Katie Schwarzmann

Personal information
- Nationality: USA
- Born: September 15, 1991 (age 34) Maryland, U.S.
- Height: 5 ft 4 in (163 cm)

Sport
- Position: Attack
- Shoots: Left/right
- NCAA team: Maryland Terrapins
- Pro career: 2009–

Medal record
World Championships
| Gold medal – first place | 2013 Canada |  |
The World Games
| Gold medal – first place | 2017 Wroclaw | Lacrosse |

= Katie Schwarzmann =

American lacrosse player

Katie Schwarzmann (born September 15, 1991) is an American women's lacrosse player. Having played with the Maryland Terrapins at the collegiate level, she was a two-time winner of the Tewaaraton Trophy. She was also a member of the US national team from 2010 to 2013. In 2016, she was selected first overall in the inaugural United Women's Lacrosse League draft, selected by the Baltimore Ride.

==Playing career==

===NCAA===
As a freshman, Schwarzmann would score three goals in the Terrapins victory over Northwestern in the 2010 NCAA championship game. Her 65 goals would lead the team during her sophomore season.
In the aftermath of her junior season, Schwarzmann's 72 goals ranked second in the NCAA, while leading all competitors in the ACC conference. With the Terrapins going undefeated in her senior season, Schwarzmann would open the campaign with a hat trick against Richmond. On February 17, she would score a career high seven goals in a 19–11 win against Syracuse. Following her senior year, she would capture multiple honors including: ACC Offensive Player of the Year, IWLCA First Team All-American, Synapse Sport Midfielder of the Year and ACC Championship Most Valuable Player.
Schwarzmann graduated third all-time in Terrapins history with 228 goals and 304 points (304). As a side note, she became only the third player to have won the Tewaarton Award twice. The others were Kristen Kjellman (2006–07) and Hannah Nielsen (2008–09).

===USA Lacrosse===
In 2013, she was a member of the United States roster that captured the gold medal at the 2013 FIL World Cup held east of Toronto in Oshawa, Ontario.
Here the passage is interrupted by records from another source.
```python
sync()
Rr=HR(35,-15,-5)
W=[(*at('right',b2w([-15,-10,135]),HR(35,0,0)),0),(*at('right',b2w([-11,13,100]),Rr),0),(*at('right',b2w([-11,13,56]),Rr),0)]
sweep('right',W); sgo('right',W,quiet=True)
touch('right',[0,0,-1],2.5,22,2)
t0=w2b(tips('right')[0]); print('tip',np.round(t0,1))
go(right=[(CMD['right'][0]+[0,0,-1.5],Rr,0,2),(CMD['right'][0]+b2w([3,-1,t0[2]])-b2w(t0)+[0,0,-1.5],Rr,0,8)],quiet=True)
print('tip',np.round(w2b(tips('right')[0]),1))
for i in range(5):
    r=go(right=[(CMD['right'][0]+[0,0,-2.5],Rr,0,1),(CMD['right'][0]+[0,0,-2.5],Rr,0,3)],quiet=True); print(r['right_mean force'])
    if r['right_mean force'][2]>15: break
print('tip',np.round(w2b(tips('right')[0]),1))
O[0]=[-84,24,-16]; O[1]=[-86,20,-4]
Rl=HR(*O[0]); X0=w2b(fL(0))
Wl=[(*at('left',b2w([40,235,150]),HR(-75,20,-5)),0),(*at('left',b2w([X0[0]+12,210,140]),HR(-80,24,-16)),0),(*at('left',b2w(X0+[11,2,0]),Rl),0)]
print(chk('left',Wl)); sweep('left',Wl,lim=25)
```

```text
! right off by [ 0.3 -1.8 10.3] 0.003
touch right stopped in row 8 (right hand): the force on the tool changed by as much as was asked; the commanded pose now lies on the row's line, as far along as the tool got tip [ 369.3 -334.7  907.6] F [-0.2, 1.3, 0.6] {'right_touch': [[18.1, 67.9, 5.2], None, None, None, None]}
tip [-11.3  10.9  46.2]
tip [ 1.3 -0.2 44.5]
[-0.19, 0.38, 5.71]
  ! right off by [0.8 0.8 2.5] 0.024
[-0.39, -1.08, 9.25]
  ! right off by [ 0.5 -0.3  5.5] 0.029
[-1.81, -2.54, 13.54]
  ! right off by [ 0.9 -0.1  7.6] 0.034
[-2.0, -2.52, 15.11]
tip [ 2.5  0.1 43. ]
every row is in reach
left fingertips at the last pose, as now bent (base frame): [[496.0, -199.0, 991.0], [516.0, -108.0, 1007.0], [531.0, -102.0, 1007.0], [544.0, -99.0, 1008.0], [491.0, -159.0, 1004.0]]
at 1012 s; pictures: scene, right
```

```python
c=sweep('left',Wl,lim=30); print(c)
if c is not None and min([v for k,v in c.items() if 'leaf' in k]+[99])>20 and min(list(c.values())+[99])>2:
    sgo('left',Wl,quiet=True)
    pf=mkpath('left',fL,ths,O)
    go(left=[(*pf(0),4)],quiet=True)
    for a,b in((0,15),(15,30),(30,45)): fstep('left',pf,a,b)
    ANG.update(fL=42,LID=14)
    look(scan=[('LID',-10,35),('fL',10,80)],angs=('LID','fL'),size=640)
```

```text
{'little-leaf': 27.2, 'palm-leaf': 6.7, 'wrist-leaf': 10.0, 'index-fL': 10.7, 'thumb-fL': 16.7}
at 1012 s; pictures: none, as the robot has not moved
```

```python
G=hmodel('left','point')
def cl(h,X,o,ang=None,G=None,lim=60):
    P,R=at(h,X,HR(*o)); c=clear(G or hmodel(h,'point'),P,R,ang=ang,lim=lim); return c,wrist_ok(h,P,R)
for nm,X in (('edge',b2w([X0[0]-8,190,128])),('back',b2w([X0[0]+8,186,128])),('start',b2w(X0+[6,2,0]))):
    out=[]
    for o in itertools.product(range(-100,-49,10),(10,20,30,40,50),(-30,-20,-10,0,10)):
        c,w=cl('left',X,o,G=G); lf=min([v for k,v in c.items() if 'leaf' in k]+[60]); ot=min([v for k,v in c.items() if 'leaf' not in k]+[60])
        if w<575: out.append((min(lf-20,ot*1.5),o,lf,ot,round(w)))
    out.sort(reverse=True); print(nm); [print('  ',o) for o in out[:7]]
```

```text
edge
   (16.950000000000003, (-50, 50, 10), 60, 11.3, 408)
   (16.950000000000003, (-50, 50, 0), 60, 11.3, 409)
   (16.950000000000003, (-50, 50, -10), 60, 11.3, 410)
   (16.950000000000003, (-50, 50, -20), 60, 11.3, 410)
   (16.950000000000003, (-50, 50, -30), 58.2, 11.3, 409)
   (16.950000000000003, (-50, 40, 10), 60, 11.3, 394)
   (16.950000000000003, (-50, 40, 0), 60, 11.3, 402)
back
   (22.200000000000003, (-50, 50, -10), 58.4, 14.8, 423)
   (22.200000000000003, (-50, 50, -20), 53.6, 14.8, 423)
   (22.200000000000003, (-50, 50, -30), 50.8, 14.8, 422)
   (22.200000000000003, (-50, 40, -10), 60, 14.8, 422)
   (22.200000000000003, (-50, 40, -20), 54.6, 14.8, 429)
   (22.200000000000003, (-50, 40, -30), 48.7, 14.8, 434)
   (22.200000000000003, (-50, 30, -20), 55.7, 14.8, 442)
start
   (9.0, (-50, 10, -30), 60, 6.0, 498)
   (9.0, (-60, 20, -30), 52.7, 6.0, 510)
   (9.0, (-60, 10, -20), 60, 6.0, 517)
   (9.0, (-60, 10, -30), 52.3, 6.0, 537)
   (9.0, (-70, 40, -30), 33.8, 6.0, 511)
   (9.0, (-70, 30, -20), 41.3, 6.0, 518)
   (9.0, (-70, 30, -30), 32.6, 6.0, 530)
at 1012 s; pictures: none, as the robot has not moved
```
The youngest member of the team, she would register 10 goals, complemented by four assists in a total of seven tournament games.

===UWLX===
The first-ever draft pick of the Baltimore Ride, she was also the first player ever selected in the history of the UWLX Draft.

==Coaching career==
In July 2014, Schwarzmann was hired in a coaching position with Mount St. Mary's. Her younger sister, Katie, also joined her on the coaching staff.

==Statistics==
- GP = Games Played
- G = Goals
- A = Assists
- PTS = Points
- GB = Ground Balls
- DC = Draw Controls

| | | | | | | | | | |
| Season | Team | League | GP | G | A | PTS | GB | DC | CT |
| 2010 | Maryland Terrapins | NCAA | 23 | 33 | 11 | 44 | 38 | 29 | 15 |
| 2011 | Maryland Terrapins | NCAA | 23 | 65 | 16 | 81 | 38 | 45 | 22 |
| 2012 | Maryland Terrapins | NCAA | 23 | 72 | 22 | 94 | 31 | 52 | 17 |
| 2013 | Maryland Terrapins | NCAA | 23 | 58 | 27 | 85 | 39 | 39 | 19 |
| NCAA Totals | 92 | 228 | 76 | 304 | 146 | 165 | 73 | | |

==Awards and honors==

===NCAA===
- 2010 ACC Rookie of the Year
- 2010-13 All-ACC First Team
- 2011-13 All-ACC Tournament Team
- 2012-13 ACC Offensive Player of the Year
- 2012-13 ACC Championship Most Valuable Player
- 2011 Honda Sports Award finalist
- 2010 IWLCA All-America third team
- 2011-13 IWLCA All-America first team
- 2011-13 IWLCA National Midfielder of the Year
- 2010 NCAA Rookie of the Year
- 2011 Tewaaraton Award finalist
- 2012, 2013 Tewaaraton Award

==Personal==
Her two sisters, Ashley and Lauren played lacrosse at Johns Hopkins.